The Bands of Mourning (Mistborn #6) - Brandon Sanderson Page 0,88

the very best, it will be a huge political embarrassment. At the worst, I’ve started a war.”

Wind blew, rustling pine branches he couldn’t see. He couldn’t even see MeLaan; clouds must have rolled in, blocking the starlight. Sweet, enveloping darkness.

“If there is war,” she said, “Suit will have started it. Not you.”

“I might be able to prevent it,” Wax said. “Governor Aradel needs to know, MeLaan. If the outer cities are going to claim assassination—use it as the brand to start a bonfire—I can’t just vanish. I have to get to Elendel. That way, I can claim I knew the New Seran justice system was corrupt, and so I fled to safety. I can make my case in the broadsheets before news spreads; I can convince Aradel I didn’t kill the woman. If I do anything else, it will look like I’m hiding.”

“Like I said,” MeLaan said. “He’s set it up so that you have no choice—so far as you see it.”

“You see it differently?”

“I’ve been a lot of people, Ladrian. Seen through a lot of eyes. There’s always another perspective, if you look hard enough.”

He pulled on his cigar and held the smoke a long moment before letting it out in a slow dribble. MeLaan crept away. Did her kind need sleep? She’d implied they didn’t, but he couldn’t say for certain.

Alone with his cigar, he tried to sort through what he wanted to do. Go back to Elendel, as forced upon him by Suit’s minions, or chase after the mystery—as forced upon him by Harmony’s minions. He rolled the earring in his fingers, and confronted the hatred simmering inside of him.

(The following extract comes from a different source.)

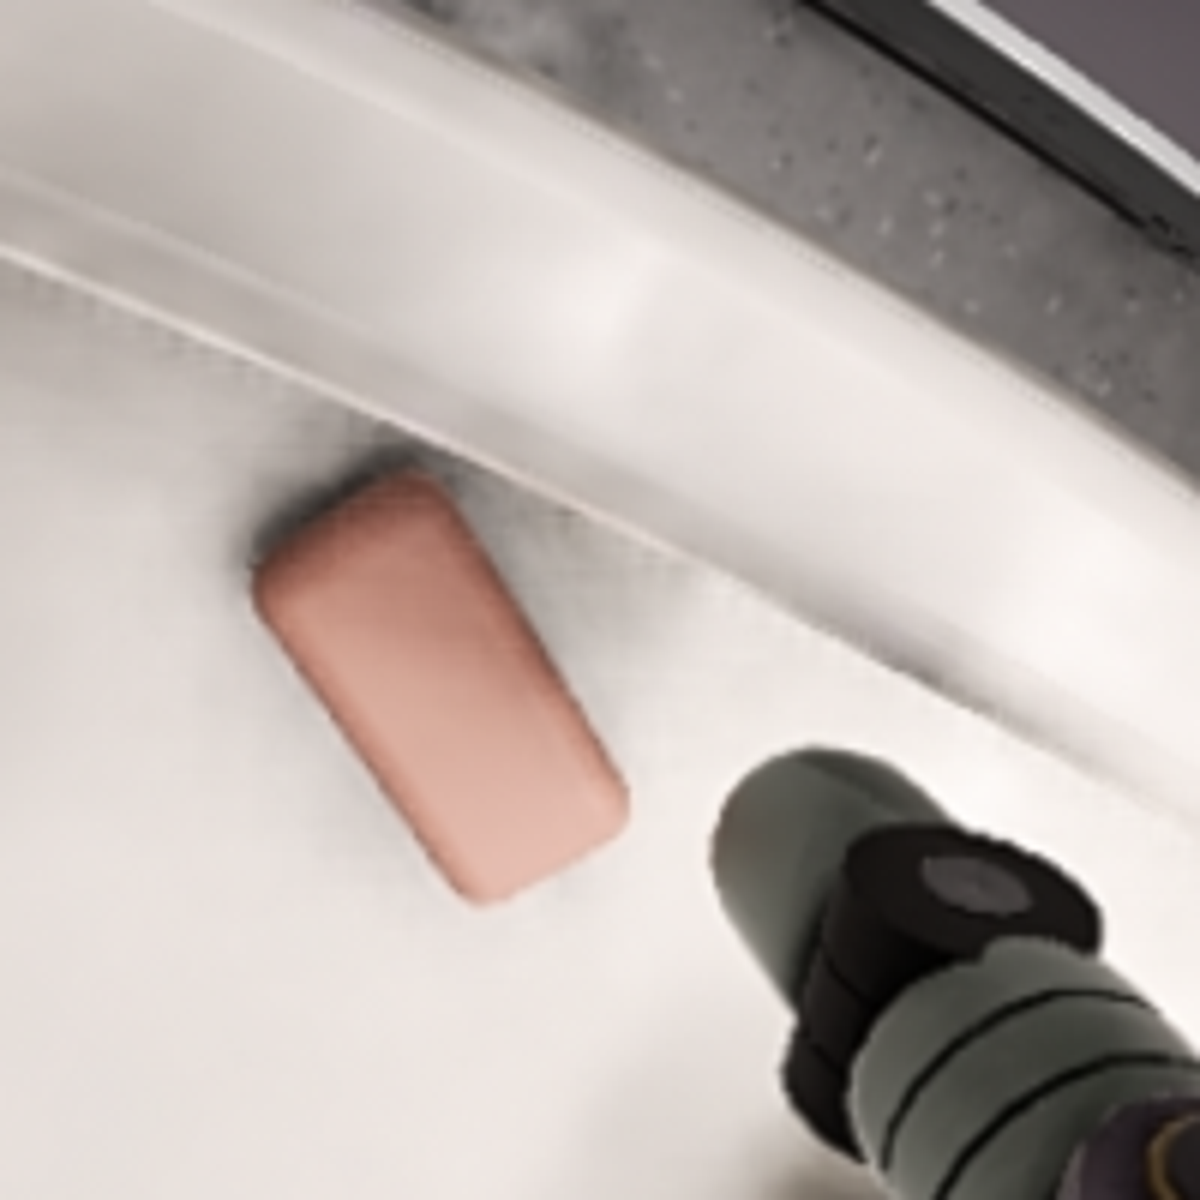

He’d never hated God before. After Lessie’s supposed death the first time, he hadn’t blamed Harmony. Rusts, even after Bleeder had raised the question of why Harmony hadn’t helped, Wax hadn’t responded with hatred.

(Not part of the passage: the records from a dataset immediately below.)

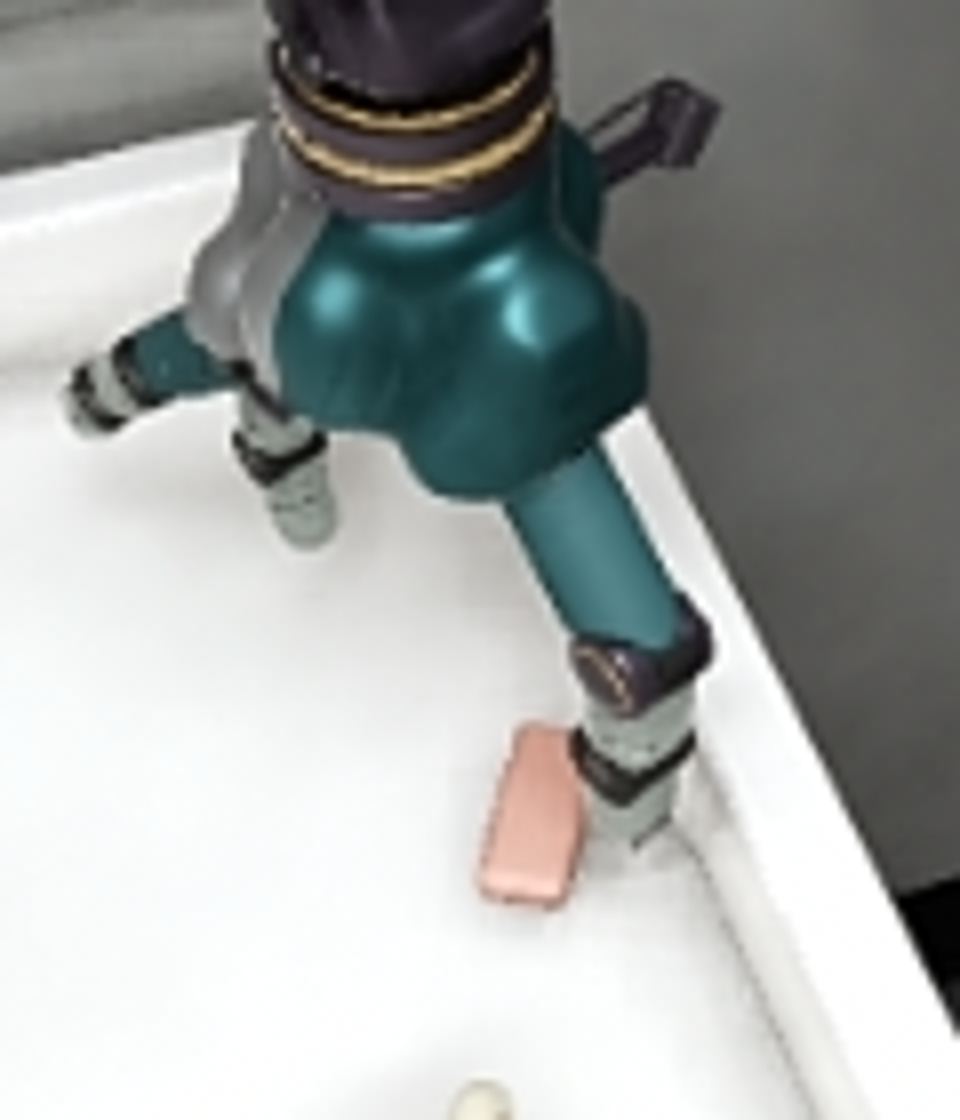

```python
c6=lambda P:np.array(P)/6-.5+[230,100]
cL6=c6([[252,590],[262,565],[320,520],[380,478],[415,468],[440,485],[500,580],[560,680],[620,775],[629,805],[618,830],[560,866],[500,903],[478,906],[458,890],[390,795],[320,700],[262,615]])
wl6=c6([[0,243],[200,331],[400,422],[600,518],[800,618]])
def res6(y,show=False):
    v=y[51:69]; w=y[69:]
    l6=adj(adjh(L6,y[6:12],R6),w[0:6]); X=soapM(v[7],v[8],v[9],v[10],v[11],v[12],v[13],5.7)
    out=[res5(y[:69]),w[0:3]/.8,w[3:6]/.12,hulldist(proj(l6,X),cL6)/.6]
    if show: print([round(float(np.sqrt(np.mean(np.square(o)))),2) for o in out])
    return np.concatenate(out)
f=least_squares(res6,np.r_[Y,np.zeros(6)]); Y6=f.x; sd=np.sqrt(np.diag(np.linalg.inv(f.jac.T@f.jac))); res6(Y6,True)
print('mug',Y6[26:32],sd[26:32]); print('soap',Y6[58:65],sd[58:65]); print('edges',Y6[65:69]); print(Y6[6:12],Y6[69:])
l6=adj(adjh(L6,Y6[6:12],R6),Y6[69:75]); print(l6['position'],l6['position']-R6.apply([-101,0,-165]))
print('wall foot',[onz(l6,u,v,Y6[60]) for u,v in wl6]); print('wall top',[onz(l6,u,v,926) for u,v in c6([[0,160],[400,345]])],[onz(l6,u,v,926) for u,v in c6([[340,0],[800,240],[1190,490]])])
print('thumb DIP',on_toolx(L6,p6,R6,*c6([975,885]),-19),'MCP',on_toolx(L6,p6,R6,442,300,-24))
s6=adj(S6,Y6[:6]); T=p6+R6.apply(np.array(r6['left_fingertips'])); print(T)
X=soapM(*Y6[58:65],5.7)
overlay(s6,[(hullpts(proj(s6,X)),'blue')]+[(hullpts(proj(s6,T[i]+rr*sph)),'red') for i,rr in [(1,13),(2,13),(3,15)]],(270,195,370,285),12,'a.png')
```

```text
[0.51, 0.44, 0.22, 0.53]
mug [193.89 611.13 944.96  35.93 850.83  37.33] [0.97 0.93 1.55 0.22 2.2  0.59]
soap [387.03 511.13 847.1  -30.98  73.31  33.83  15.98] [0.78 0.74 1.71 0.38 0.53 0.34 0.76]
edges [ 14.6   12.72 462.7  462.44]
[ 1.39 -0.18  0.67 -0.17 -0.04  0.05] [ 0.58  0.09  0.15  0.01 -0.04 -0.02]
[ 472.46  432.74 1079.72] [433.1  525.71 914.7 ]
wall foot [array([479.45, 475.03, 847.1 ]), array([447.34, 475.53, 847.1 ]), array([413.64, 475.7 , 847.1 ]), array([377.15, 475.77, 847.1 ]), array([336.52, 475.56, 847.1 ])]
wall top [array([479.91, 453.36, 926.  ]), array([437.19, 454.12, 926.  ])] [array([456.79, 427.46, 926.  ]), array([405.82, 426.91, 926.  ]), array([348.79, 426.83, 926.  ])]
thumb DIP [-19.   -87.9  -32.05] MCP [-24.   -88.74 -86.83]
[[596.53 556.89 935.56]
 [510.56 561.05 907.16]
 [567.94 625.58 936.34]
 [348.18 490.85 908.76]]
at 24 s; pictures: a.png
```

But now … yes, that hatred was there. You could take knocks, out in the Roughs. You lost friends. You sometimes had to kill a man you didn’t want to kill. But one thing you never did: You never betrayed a companion. Friends were too rare a privilege out in those wilds, where everything seemed to want you dead.

By hiding the truth from him, Harmony had stabbed him square in the back. Wax could forgive a lot of things. He wasn’t sure this was one of them.

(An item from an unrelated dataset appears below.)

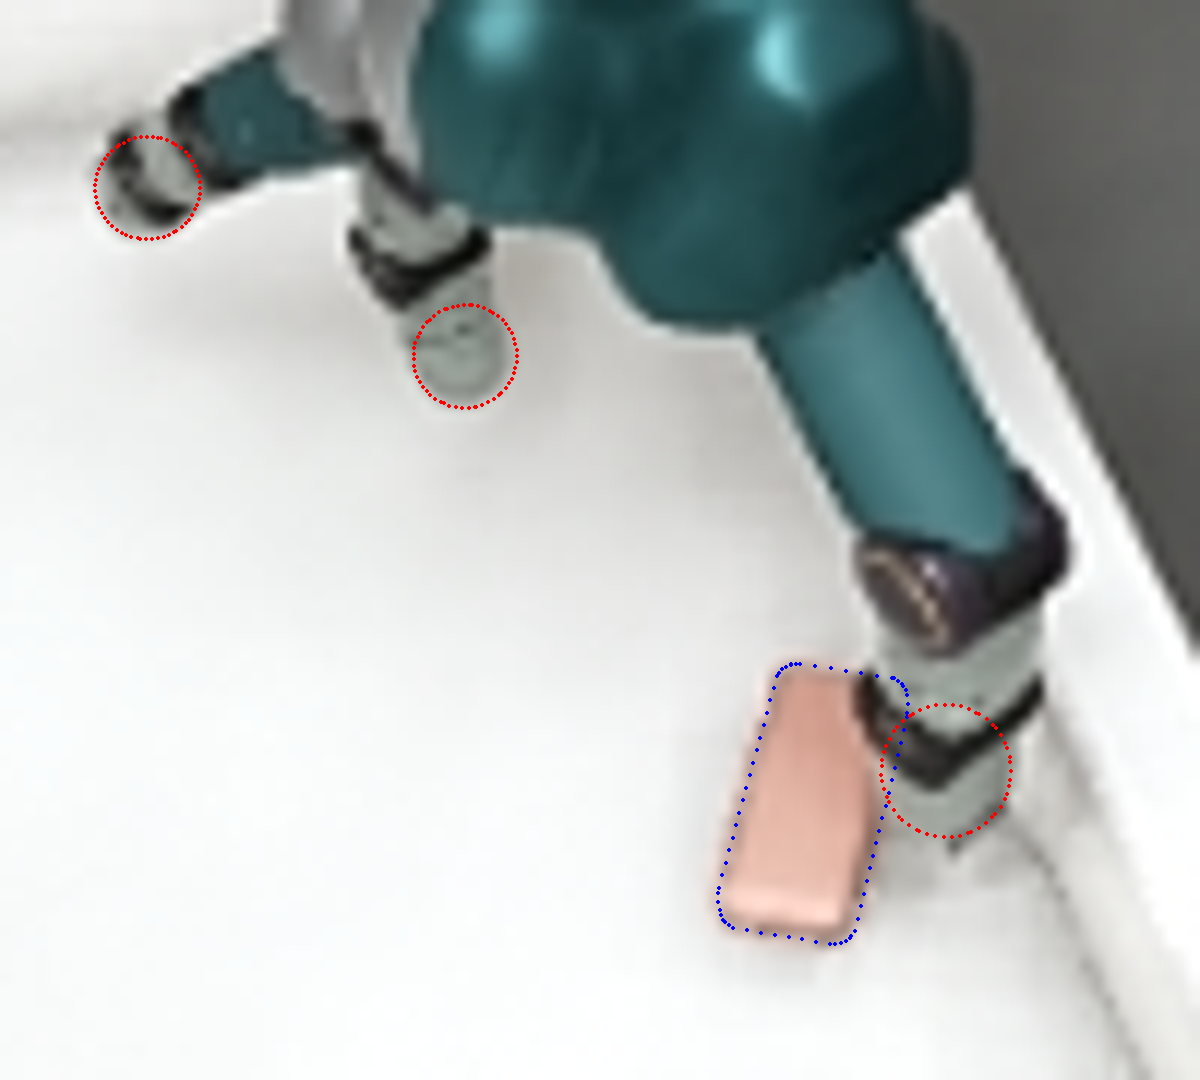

His cigar eventually ran out. His questions lingered. By the time he hiked back toward their campsite, the mist was retreating for the night. He fed the horses—six of them, purchased at the New Seran bottom terrace shipping yards, along with a full-sized stagecoach used to do runs to the Southern Roughs.

They’d narrowly escaped New Seran. Galloping their carriage, they’d managed to descend the ramps before the police, but only after Wax had been forced to bring down a gondola line.

The police hadn’t given chase after that, as if realizing they didn’t have the resources to hunt someone like Waxillium Dawnshot, at least not without a lot of backup. Wax still wanted to be moving. Though he was tired to the bones, he couldn’t let himself—or anyone else—rest long. Just in case.

As the others groggily piled into the vehicle, MeLaan took the reins from him and climbed up to the driver’s seat. Wayne hopped into the spotter’s seat beside her, and she gave him a grin.

“Where to, boss?” she asked, turning to Wax. “Back home?”

“No,” Wax said. “We ride to Dulsing, the place Wayne and Marasi located.” The direction of the building project.

“You found another perspective, I see,” MeLaan said.

“Not yet,” Wax said softly, climbing into the stagecoach. “But let’s see if Harmony dares try to give me one.”

PART THREE

17

Marasi had read a lot about life in the Roughs in her youth, and knew what to expect of a stagecoach trip: boredom, dust, and discomfort.

It was wonderful.

She had to forcibly keep herself from hanging out the window as Wayne occasionally did, watching the scenery pass. They weren’t in the Roughs, but this was close enough. The smell of the horses, the bumps in the road, the rickety creak of the wood and the springs … She had seen and done some remarkable things during her time with Waxillium, but this really felt as if she were living in an adventure.

Waxillium reclined across from her, feet up on the seat next to her, a wide-brimmed hat over his eyes, face bristly from a day without shaving. He’d removed his boots, which sat on the floor beside his shotgun.